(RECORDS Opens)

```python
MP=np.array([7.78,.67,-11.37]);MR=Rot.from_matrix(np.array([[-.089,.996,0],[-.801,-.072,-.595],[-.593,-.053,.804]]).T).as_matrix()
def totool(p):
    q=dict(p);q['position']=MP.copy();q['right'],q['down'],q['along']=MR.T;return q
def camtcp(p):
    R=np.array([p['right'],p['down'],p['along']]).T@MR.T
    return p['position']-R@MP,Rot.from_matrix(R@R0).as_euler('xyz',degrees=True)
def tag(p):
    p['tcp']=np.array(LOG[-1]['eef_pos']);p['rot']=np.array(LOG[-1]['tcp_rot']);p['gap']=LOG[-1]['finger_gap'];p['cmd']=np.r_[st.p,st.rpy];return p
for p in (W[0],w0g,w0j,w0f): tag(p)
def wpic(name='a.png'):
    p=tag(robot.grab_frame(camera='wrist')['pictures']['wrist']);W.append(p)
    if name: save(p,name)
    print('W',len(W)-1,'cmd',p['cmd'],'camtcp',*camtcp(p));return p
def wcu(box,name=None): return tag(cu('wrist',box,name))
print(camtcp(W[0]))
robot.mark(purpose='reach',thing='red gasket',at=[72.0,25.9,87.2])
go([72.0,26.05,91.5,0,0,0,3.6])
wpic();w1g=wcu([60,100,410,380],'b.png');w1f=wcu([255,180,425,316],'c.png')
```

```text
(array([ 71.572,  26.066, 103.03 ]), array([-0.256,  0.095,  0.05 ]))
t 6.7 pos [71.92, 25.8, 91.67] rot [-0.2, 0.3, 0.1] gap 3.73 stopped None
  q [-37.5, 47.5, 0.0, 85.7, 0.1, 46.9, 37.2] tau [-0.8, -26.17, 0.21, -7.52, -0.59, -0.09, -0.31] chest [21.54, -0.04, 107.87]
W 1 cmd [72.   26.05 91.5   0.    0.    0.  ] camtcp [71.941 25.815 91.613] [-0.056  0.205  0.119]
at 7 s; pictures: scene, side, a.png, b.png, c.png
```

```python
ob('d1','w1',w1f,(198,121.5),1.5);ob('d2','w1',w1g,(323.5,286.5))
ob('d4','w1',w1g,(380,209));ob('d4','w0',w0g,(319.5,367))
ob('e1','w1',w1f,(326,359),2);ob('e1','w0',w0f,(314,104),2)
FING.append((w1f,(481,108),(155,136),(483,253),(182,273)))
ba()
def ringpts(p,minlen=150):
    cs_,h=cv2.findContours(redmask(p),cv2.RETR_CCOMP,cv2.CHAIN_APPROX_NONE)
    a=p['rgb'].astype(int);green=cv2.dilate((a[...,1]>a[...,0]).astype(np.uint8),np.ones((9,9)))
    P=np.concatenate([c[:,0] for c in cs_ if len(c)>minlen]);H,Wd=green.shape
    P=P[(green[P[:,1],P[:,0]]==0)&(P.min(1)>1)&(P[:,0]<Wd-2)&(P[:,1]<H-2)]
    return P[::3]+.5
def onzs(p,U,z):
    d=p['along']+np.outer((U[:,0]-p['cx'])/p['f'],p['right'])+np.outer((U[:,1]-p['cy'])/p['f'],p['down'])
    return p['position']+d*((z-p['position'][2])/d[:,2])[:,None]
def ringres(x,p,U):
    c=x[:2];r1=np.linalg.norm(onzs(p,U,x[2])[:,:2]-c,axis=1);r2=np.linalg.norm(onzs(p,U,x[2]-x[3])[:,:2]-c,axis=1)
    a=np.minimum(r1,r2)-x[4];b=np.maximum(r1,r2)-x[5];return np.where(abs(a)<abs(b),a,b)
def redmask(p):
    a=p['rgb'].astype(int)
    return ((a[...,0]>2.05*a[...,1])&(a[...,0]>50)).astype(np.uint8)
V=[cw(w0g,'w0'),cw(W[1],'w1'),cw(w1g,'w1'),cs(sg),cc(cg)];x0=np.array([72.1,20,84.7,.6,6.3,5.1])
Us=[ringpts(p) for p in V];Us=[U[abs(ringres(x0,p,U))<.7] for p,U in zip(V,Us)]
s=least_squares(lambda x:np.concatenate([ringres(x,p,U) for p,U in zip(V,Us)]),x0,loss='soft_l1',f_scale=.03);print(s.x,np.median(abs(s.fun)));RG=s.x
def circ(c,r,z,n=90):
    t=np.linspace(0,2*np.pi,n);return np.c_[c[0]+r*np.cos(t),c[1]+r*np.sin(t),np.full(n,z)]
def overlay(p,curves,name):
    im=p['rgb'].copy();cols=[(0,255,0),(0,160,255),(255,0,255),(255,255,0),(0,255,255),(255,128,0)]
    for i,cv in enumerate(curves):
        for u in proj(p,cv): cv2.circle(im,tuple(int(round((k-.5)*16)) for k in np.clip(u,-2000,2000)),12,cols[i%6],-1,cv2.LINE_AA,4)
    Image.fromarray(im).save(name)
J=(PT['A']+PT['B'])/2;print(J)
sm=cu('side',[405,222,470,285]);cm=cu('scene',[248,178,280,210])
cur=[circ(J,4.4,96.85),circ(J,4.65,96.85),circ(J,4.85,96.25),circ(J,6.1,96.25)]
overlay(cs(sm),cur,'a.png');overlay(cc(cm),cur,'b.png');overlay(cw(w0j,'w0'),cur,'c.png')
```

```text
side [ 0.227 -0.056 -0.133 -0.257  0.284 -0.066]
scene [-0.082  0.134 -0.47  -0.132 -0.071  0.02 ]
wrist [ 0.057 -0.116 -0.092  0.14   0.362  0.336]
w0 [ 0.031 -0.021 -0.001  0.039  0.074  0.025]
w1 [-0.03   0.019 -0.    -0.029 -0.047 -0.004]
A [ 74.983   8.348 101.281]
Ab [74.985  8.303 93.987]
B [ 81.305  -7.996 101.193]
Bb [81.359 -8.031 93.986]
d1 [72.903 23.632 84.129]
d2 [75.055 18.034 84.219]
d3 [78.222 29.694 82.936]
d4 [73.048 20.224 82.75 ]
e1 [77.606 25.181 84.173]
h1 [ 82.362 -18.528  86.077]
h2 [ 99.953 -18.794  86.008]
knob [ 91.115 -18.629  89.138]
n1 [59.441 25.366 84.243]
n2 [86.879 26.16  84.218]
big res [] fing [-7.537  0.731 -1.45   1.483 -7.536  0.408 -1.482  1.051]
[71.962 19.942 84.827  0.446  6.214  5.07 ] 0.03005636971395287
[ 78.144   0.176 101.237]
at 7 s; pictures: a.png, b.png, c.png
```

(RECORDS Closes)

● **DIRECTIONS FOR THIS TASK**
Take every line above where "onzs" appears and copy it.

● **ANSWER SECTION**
def onzs(p,U,z):
    c=x[:2];r1=np.linalg.norm(onzs(p,U,x[2])[:,:2]-c,axis=1);r2=np.linalg.norm(onzs(p,U,x[2]-x[3])[:,:2]-c,axis=1)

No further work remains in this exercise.